Bussums Historisch Tijdschrift 27/3 (december 2011) pag. 22-24


Jo van Gogh-Bonger en de victorie van Van Gogh (1853-1890)

 

Marcus van der Heide

 

 Klik hier voor de pdf van dit artikel

Onderstaande illustraties zijn aanklikbaar voor een vergroting.

 
 Jo van Gogh-Bonger met zoon Vincent-Willem, 1890 (coll. Van Goghmuseum)

 

 

Op 29 juli 1890 overleed Vincent van Gogh ten gevolge van het schot dat hij op zichzelf afvuurde. Nog geen half jaar later stierf ook zijn boer Theo, de Parijse kunsthandelaar die altijd in Vincents werk geloofd heeft en in ruil voor zijn werk hem financieel steunde. Aan zijn vrouw Johanna Bonger is het te danken dat de nalatenschap van Vincent voor het nageslacht bewaard is. Hun zoon immers kon omstreeks 1960 de bestaande Van Gogh-collectie overdragen aan de Nederlandse Staat, die het Van Gogh Museum liet bouwen, dat in 1973 geopend werd.
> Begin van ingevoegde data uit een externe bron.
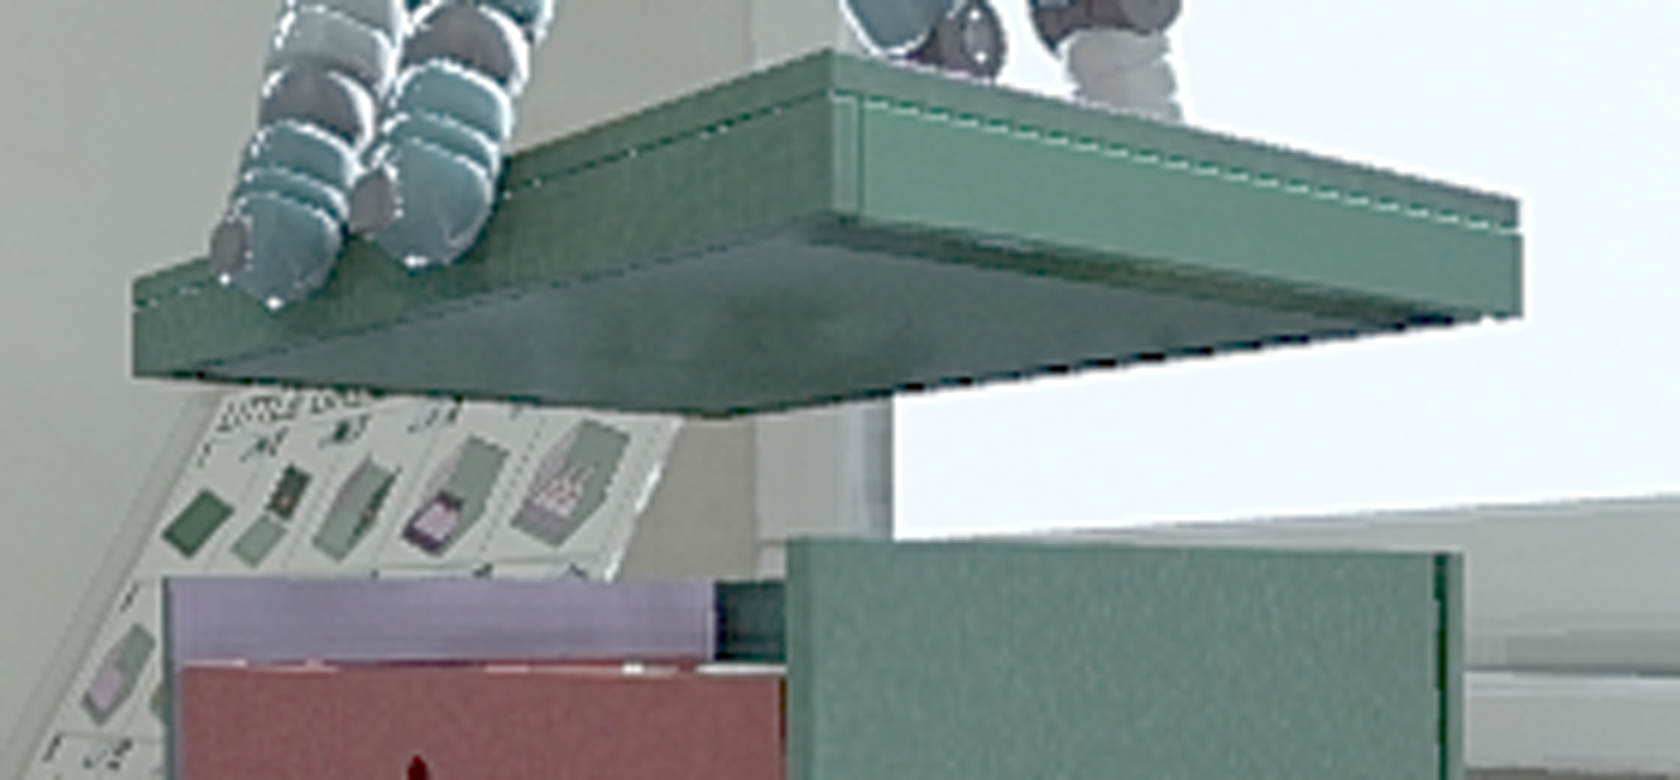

Theo van Gogh trouwde op 18 april 1889 met Jo[hanna], geboren 4 oktober 1862, dochter van een makelaar in assurantiën in Amsterdam. Jo zelf schreef aan Vincent dat ze in verwachting was: Ik zal beginnen je een groot nieuwtje te vertellen […] dat wij deze winter een baby hopen te krijgen, die wij Vincent zullen noemen als je zijn peetvader wilt zijn (brief 601). Op 31 januari 1890 werd inderdaad een zoon geboren, die Vincent Willem genoemd werd. Nog geen jaar later is Jo weduwe en eigenaar van een overstelpende hoeveelheid doeken, aquarellen en tekeningen, gezien als non-valeurs. Want Van Gogh bleek niet te verkopen,

 

 
 
Villa Helma. (coll. HKB)

Villa Helma

De jonge weduwe vestigde zich mei 1891 in het gezonde Gooi: om haar kind gezonde, frisse lucht te geven ben ik in Bussum gaan wonen, schrijft ze 15 november 1891 in haar dagboek dat ze in Bussum weer begon bij te houden. Ze vervolgt: Behalve de zorgen voor het kind heeft Theo mij nog een andere taak nagelaten, het werk van Vincent ongeschonden te bewaren voor het kind. De keuze Bussum was een bewuste. Jo kende Frederik van Eeden, die in de herfst van 1890 in Parijs de ziek geworden Theo behandeld had. Verder had Van Eeden in de Nieuwe Gids van december 1890 het ‘eerste’ Van Gogh-essay geschreven, vol bewondering en eerbied voor het werk van een geniaal, nagenoeg onbekend Hollands kunstenaar. Om in haar levensonderhoud te voorzien begon Jo in Villa Helma, Koningslaan 4, een pension.

Toen Lodewijk van Deyssel omstreeks 1890 terug wilde keren naar het Gooi, wees Van Eeden hem in oktober 1892 op mogelijke “inwoning bij mevrouw van Gogh, de schoonzuster van den schilder, en weduwe van den kunstverkooper. Zij houdt pension en zal geneigd zijn, voor betrekkelijk weinig (b.v. f 40,- ‘s maands) je vrouw en zoon te herbergen. De lucht hier, die tamelijk koortsvrij is, zal haar misschien ook goeddoen. Het huis is vlak bij ons, honderd passen misschien. Het is een lief jong vrouwtje met een zoontje van drie jaar”.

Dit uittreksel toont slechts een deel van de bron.